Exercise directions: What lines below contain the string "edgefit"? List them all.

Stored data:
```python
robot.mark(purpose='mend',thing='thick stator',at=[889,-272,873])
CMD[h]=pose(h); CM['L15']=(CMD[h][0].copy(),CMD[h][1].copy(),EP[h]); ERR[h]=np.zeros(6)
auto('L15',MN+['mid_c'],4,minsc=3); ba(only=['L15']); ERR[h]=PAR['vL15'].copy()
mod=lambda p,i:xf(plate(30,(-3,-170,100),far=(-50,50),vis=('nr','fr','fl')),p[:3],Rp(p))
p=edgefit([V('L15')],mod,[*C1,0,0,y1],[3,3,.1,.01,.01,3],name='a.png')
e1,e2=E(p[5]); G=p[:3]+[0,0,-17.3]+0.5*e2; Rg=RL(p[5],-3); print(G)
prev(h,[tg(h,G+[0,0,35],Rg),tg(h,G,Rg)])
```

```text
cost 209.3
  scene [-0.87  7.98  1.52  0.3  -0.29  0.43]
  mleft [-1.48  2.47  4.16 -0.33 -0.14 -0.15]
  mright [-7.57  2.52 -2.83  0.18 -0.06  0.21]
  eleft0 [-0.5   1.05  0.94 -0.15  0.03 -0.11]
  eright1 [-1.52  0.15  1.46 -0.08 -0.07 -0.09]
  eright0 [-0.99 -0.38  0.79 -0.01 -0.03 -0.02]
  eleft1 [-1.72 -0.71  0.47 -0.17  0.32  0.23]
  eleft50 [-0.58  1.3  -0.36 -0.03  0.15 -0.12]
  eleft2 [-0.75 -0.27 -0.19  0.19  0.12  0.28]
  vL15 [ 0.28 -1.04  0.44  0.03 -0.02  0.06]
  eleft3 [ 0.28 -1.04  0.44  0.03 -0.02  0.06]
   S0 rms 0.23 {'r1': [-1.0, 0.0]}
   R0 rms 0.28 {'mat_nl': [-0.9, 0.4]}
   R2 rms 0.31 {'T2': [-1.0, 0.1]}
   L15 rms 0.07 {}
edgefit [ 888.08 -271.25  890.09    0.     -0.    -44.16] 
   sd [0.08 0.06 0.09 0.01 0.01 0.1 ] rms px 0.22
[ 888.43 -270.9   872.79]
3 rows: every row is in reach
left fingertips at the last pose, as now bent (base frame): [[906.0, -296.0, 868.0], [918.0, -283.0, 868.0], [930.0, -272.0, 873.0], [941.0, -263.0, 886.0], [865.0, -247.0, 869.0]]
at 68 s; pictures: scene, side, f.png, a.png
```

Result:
p=edgefit([V('L15')],mod,[*C1,0,0,y1],[3,3,.1,.01,.01,3],name='a.png')
edgefit [ 888.08 -271.25  890.09    0.     -0.    -44.16] 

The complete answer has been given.